Trump announces strikes on Syria following suspected chemical weapons attack by Assad forces

Damascus sky lights up with surface to air missile fire as the U.S. launches an attack on Syria targeting different parts of the Syrian capital Damascus, Syria, early Saturday, April 14, 2018. (Hassan Ammar / AP)


The president did not specify a target for the strikes, but said the United States would aim to hit sites “associated with the chemical weapons capabilities” of Assad’s regime.

President Donald Trump on Friday ordered the United States military — in conjunction with France and the United Kingdom — to launch strikes on Syria in retaliation for a suspected chemical weapons attack by the regime of President Bashar al-Assad on a Damascus suburb last week.

The president did not specify a target for the strikes, but said the United States would aim to hit sites “associated with the chemical weapons capabilities” of Assad’s regime.

“We are prepared to sustain this response until the Syrian regime stops its use of prohibited chemical agents,” Trump said in remarks from the White House, adding that the U.S. and its allies had “marshaled their righteous power.”

Trump urged Iran and Russia to withdraw their support for what he called Syria’s “barbarism and brutality.”

In a direct address to the two countries, he asked: “What kind of a nation wants to be associated with the mass murder of innocent men and women and children?”

Defense Secretary James Mattis described the strikes as larger than the one the Trump administration carried out a year ago at a press conference at the Pentagon later on Friday.

“Clearly the Assad regime did not get the message last year,” Mattis said. “This time with our allies, we have struck harder. Together we have sent a clear message to Assad and his murderous lieutenants that they should not perpetrate another chemical weapons attack.”

General Joseph Dunford, the chairman of the Joint Chiefs of Staff, said the U.S. and its partners launched the attack at 9 p.m. ET and struck multiple targets associated with Syria’s chemical weapons program. Those targets included a scientific research center located in Damascus, a chemical weapons storage facility near Homs, Syria and a chemical weapons equipment and military outpost close to the second target.

Dunford explained that the U.S. identified the targets to mitigate collateral damage, civilian casualties and “the risk of Russian forces being involved.”

The risk of the latter was diminished, Dunford said, by using “normal deconflictions channels to deconflict the airspace that we were using,” which he said were used routinely with Russia and other international parties. He also said that the U.S. had noticed surface to air missile activity from the Assad regime.

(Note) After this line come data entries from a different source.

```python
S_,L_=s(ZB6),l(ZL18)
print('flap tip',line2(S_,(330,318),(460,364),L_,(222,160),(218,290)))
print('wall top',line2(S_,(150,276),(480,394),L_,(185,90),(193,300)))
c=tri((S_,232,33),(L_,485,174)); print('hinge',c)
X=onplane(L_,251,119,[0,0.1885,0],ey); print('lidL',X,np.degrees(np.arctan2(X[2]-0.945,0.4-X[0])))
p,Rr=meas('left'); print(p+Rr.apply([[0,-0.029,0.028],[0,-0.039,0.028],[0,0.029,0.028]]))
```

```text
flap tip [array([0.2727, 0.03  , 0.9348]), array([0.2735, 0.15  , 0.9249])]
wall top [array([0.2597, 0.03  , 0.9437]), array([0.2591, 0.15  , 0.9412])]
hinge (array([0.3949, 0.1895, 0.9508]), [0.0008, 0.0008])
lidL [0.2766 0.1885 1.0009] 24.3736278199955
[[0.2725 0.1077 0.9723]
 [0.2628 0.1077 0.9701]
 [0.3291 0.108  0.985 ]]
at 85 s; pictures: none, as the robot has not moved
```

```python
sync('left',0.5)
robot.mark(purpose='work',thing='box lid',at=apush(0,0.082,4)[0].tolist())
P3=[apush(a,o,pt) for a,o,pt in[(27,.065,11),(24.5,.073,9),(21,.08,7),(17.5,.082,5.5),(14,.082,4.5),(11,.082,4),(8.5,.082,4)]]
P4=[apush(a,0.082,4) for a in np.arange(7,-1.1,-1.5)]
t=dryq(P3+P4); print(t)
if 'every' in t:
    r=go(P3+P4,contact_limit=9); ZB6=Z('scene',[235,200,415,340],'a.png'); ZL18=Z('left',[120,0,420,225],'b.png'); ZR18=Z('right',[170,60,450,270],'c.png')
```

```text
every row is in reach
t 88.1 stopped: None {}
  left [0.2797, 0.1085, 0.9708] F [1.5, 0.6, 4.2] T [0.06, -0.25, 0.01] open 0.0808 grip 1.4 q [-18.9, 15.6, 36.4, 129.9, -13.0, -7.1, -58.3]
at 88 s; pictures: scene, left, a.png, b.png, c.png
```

There would be further details in the morning, Mattis and Dunford said.

Meanwhile In Syria, explosions were being heard to the east, west and south of Damascus, and witnesses saw blasts surrounding much of the Syrian capital and a huge fire could be seen from a distance to the east. An AP reporter in Damascus said the attacks turned the sky orange.

The British Armed Forces said they scrambled four Royal Air Force Tornado GR4s to launch Storm Shadow missiles at a missile facility where the Syrian regime is believed to be storing chemical weapons.

“The speed with which we are acting is essential in co-operating with our partners to alleviate further humanitarian suffering and to maintain the vital security of our operations,” U.K. Prime Minister Theresa May said in a statement. “This is the first time as prime minister that I have had to take the decision to commit our armed forces in combat — and it is not a decision I have taken lightly.”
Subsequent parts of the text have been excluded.